2009_10_21J’aime beaucoup l’idée de recyclage dans le sens de récupération et de transformation (une petite réflexion à lire ici) et je suis toujours curieuse de découvrir les campagnes de publicité à ce sujet.

La Semaine européenne de la réduction des déchets commence aujourd’hui. Le slogan « Réduisons nos déchets, ça déborde » évoqué dans l’article d’Actu Environnement m’a plu mais je suis un peu étonnée devant le visuel. Un monstre de détritus, une menace permanente de déchets ménagers : la campagne est construite sur un registre assez culpabilisant. Cela dit, elle ne s’arrête pas là et le site Internet offre des solutions nombreuses pour la maison comme pour l’entreprise. 

Un exemple, les vêtements :

Des associations collectent des vêtements, des livres, des jouets ou encore du mobilier afin de leur donner une nouvelle vie et de les redistribuer à ceux qui en ont besoin. Les vide-greniers, les brocantes, ou les dépôts-ventes sont également un moyen de transmettre à d’autres ce dont on n’a plus l’usage. En donnant par exemple des vêtements qu’on ne porte plus, on peut réduire ses déchets de 2 kg par personne et par an.

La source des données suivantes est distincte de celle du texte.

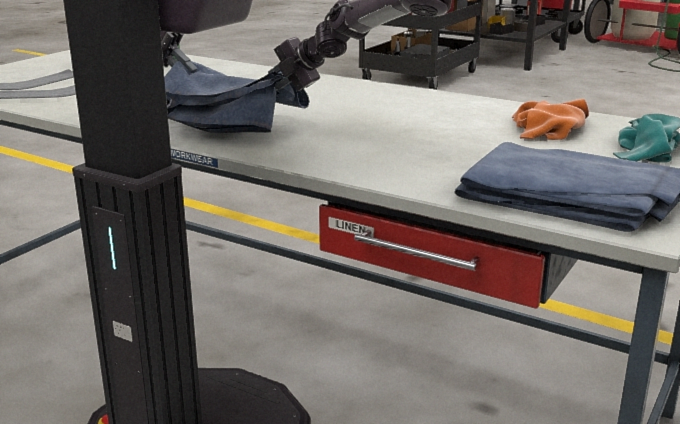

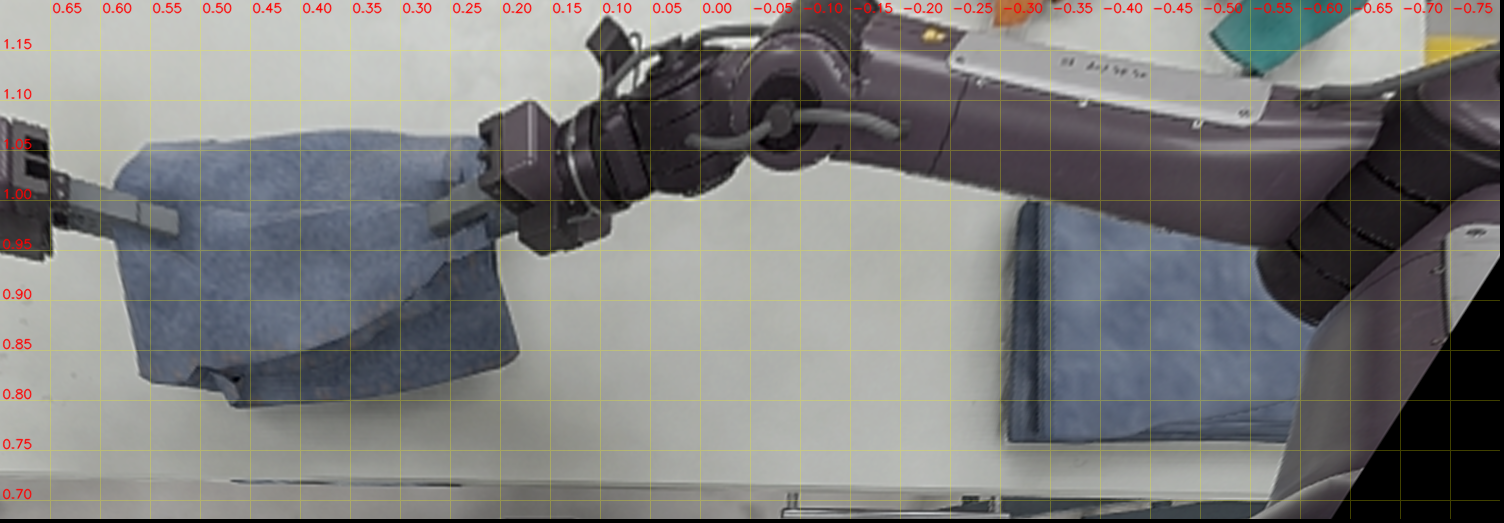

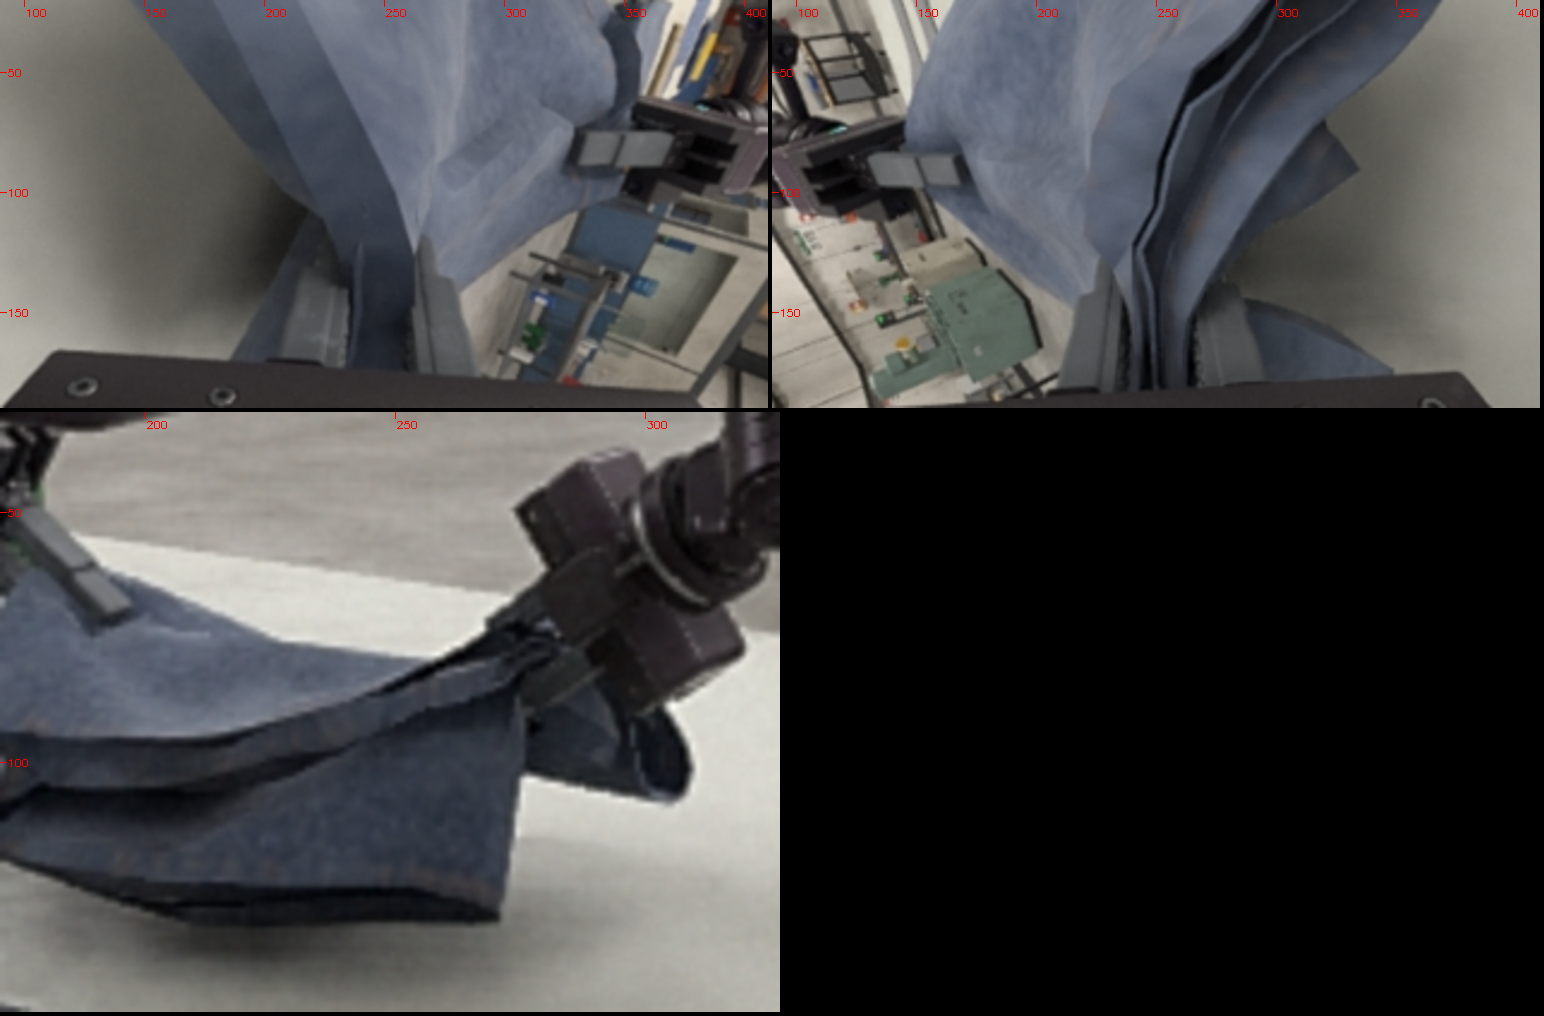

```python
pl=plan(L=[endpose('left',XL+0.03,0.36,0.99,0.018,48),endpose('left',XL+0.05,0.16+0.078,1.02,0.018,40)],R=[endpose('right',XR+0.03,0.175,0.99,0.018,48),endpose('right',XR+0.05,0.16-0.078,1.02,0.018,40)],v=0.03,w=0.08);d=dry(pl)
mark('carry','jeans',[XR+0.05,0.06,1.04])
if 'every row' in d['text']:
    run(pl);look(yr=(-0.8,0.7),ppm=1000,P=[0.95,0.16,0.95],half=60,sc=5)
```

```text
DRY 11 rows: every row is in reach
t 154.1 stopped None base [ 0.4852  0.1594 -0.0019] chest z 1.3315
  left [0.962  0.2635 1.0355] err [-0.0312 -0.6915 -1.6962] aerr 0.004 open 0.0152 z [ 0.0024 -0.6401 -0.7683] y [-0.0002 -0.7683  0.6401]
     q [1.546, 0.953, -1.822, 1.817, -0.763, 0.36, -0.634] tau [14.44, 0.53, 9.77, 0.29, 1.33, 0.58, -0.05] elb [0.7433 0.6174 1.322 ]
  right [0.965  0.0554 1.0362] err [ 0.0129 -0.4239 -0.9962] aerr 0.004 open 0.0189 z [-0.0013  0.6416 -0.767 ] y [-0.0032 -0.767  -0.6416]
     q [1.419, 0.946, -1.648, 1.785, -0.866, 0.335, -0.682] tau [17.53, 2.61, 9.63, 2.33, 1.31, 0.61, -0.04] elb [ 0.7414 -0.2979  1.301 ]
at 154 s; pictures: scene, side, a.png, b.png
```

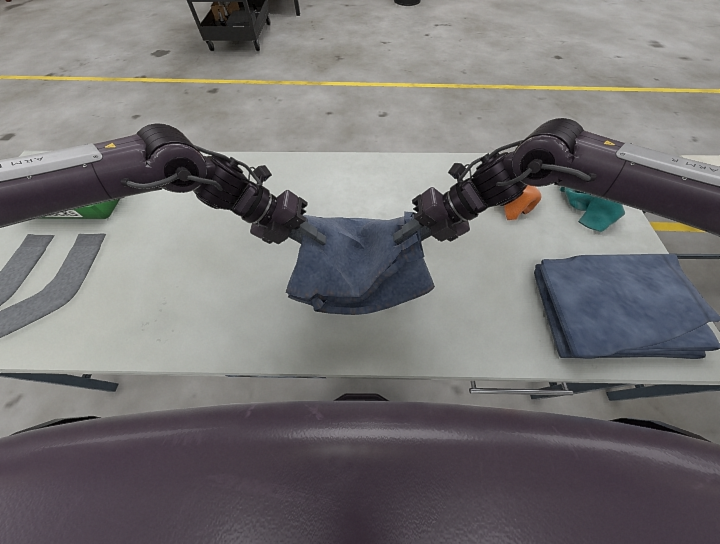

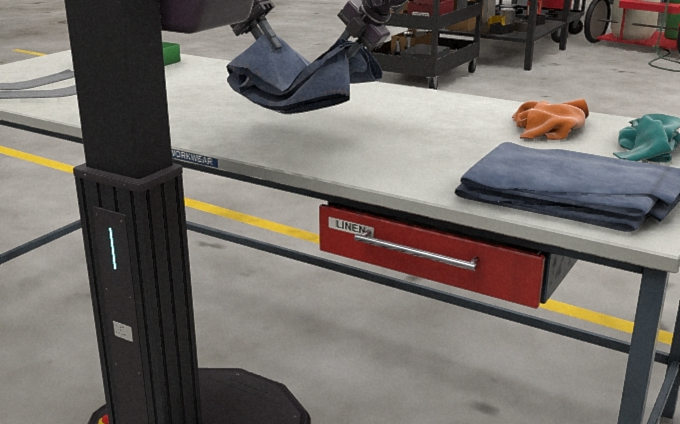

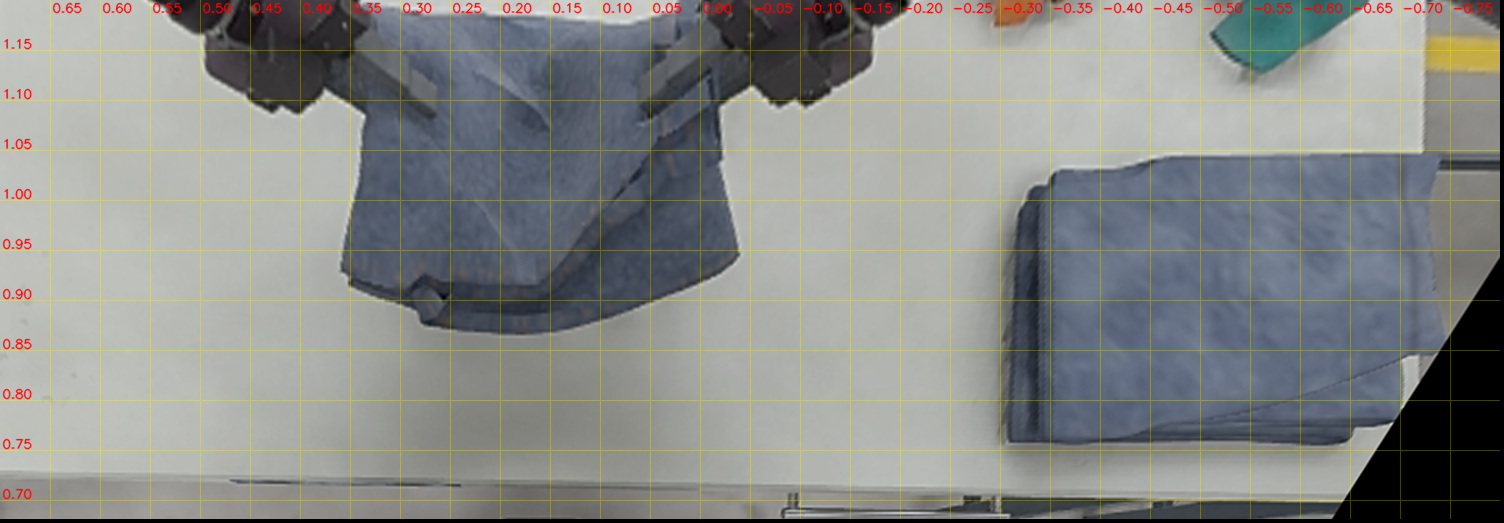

Finalement, l’initiative  que je préfère dans la campagne européenne vient de Belfast, elle s’appelle Stitch and Style (Maille et Style). Il y a quelque chose de rétro dans l’affiche qui rend l’opération attirante, sympathique, accessible. Bon clairement, mon humeur n’est ni au tricot ni à la couture mais plutôt à fouiller dans les placards et à réinventer avec ce qu’il y a. Le recyclage, une des petites joies du quotidien, je vous dis.

Recyclage

Recyclage. n. m.  (1960 ; de re- et cycle). Nouveau traitement, nouveau passage (dans un cycle d’opérations). Le mot est rentré dans le langage courant et Recycler est devenu un slogan et une habitude pour beaucoup. D’ailleurs, c’est bien pour ça que hier soir, après notre dîner, nous traversions le centre ville avec nos bouteilles en plastique et en verre. Au-delà du tri sélectif, j’aime l’idée de réutiliser. Faire du neuf avec du vieux. Changer la décoration d’une pièce à partir de rien, un peu de peinture et d’imagination. Echanger, prêter des accessoires et des bijoux (°message subliminal à ma soeur°). Retrouver un objet fétiche dans un placard et l’adopter à nouveau.

Le recyclage des activités semble aussi être en vogue. Opportunisme ou militantisme de longue date, ils sont nombreux, entreprises, politiques, célébrités à effectuer un virage dans leurs engagements. Les listes écolos qui réalisent un bon score en Europe ; Gisele Bündchen businesswoman accomplie qui défend sa marque Ipanema et s’engage en faveur de The Rainforest Alliance ; Gwyneth Paltrow actrice incarnant la new-yorkaise typique qui fait la promotion du bien-être spirituel et corporel avec GOOP ;  Zara et H&M symboles de la fast fashion qui développent des lignes en coton issu de la production biologique. Comme si se recycler était devenu un passage obligé pour asseoir sa crédibilité et sa notoriété, comme si recycler était devenu synonyme d’innover.